Проходили десятилетия. Менялись правители, вкусы, привычки. Совершенствовались нравы. Для Сената подыскали другой дом — на Адмиралтейской стороне, поближе к Зимнему дворцу, к новому центру города. Здание Двенадцати коллегий перестраивали, переделывали. Особенно основательно — в 1834 году, когда отдали его Петербургскому университету. Старые фронтоны уступили место новым — простым и строгим. Заложили галереи. Из двенадцати входов оставили только один — в центре. Перед зданием подсыпали земли и разбили сад, что сразу нарушило все пропорции.

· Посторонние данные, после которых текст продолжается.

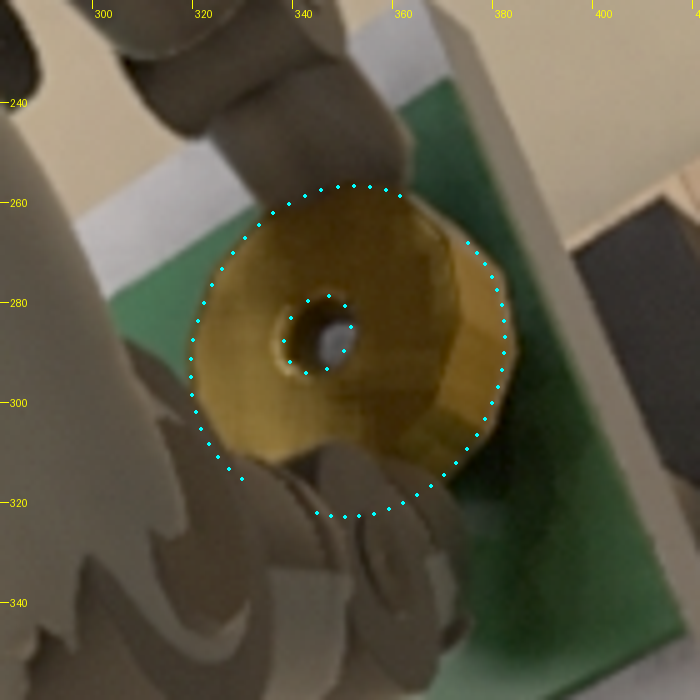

Уже в 1725 году решили переделать Мытный двор в Гостиный, а таможню и пакгаузы для товаров передвинуть подальше на запад по берегу Малой Невы. Рисунок этого длинного одноэтажного строения хранится в архиве. Кажется, это единственный дошедший до наших дней чертеж с подписью автора. Длинный и скучный фасад Трезини оживляет ризалитами и въездными воротами — суровыми, торжественными и чуть напоминающими крепостные. Но и это здание тоже не стали строить.

Через двести сорок лет историк архитектуры М. Иогансен, воздавая должное зодчему, написала: «Хотя весь замысел Трезини реализован не был, тем не менее возведенные по его проектам постройки на протяжении XVIII века не только определили облик Стрелки, но оказали явное влияние на планировку и архитектурное решение отдельных возводимых построек, Так, модулем планировки площади на Стрелке 1760-х годов, предложенной А. Квасовым, было расстояние в 15 сажен — размер „корпуса“ Коллегий, а за эталон высоты была взята высота этого же здания. Несомненно, что мотив аркады… оказал влияние на облик двух построек, возведенных вдоль северной границы площади по проектам Кваренги… Все… свидетельствует о большом значении этой работы Трезини не только для петровского Петербурга, но и последующего времени… По своему значению и масштабу данная работа должна быть, несомненно, поставлена в ряд важнейших творческих замыслов не только Трезини, но и вообще русской архитектуры того времени».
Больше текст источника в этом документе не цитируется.